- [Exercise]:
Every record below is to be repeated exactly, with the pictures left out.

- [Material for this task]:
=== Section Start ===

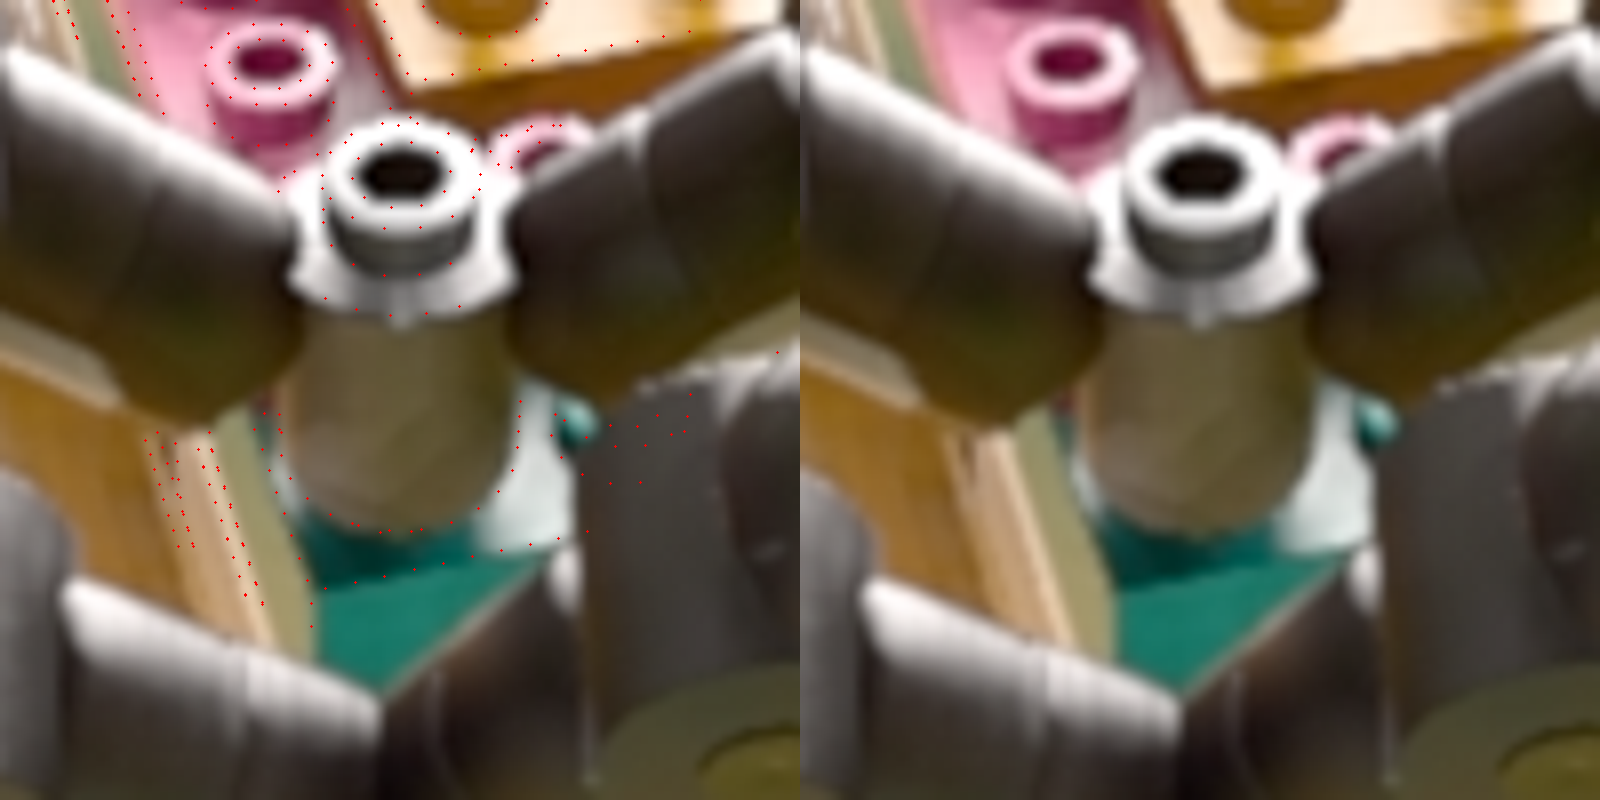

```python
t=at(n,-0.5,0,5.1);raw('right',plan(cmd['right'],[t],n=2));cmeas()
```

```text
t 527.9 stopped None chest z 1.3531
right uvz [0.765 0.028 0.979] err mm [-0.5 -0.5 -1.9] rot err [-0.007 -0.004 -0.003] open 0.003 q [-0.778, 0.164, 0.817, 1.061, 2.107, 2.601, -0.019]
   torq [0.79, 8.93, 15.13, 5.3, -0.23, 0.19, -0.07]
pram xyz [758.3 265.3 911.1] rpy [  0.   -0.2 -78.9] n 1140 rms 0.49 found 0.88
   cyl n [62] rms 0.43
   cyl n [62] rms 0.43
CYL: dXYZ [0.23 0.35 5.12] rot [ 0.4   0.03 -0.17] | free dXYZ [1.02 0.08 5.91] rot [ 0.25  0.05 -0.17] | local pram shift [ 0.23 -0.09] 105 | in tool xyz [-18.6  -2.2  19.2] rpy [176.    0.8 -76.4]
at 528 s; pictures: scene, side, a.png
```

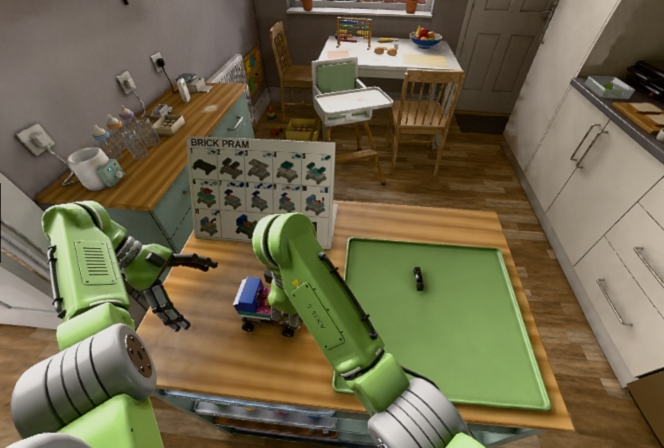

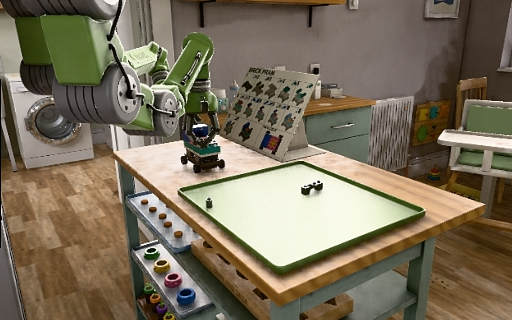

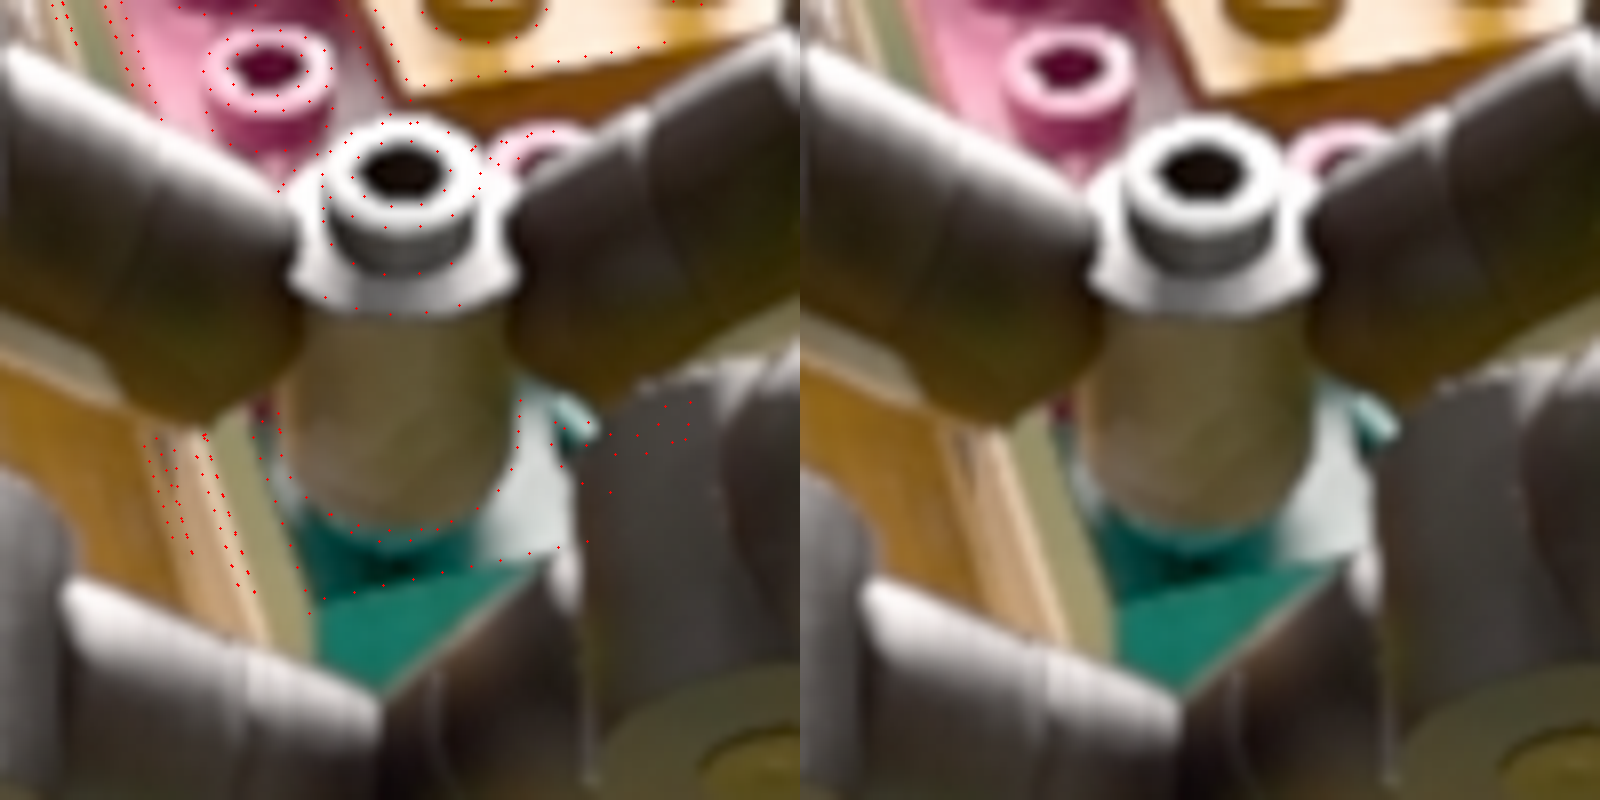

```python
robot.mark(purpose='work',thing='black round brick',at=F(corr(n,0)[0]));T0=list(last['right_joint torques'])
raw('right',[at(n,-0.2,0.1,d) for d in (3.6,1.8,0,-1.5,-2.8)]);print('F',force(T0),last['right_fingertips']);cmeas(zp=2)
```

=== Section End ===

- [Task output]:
```python
t=at(n,-0.5,0,5.1);raw('right',plan(cmd['right'],[t],n=2));cmeas()
```

```text
t 527.9 stopped None chest z 1.3531
right uvz [0.765 0.028 0.979] err mm [-0.5 -0.5 -1.9] rot err [-0.007 -0.004 -0.003] open 0.003 q [-0.778, 0.164, 0.817, 1.061, 2.107, 2.601, -0.019]
   torq [0.79, 8.93, 15.13, 5.3, -0.23, 0.19, -0.07]
pram xyz [758.3 265.3 911.1] rpy [  0.   -0.2 -78.9] n 1140 rms 0.49 found 0.88
   cyl n [62] rms 0.43
   cyl n [62] rms 0.43
CYL: dXYZ [0.23 0.35 5.12] rot [ 0.4   0.03 -0.17] | free dXYZ [1.02 0.08 5.91] rot [ 0.25  0.05 -0.17] | local pram shift [ 0.23 -0.09] 105 | in tool xyz [-18.6  -2.2  19.2] rpy [176.    0.8 -76.4]
at 528 s; pictures: scene, side, a.png
```




```python
robot.mark(purpose='work',thing='black round brick',at=F(corr(n,0)[0]));T0=list(last['right_joint torques'])
raw('right',[at(n,-0.2,0.1,d) for d in (3.6,1.8,0,-1.5,-2.8)]);print('F',force(T0),last['right_fingertips']);cmeas(zp=2)
```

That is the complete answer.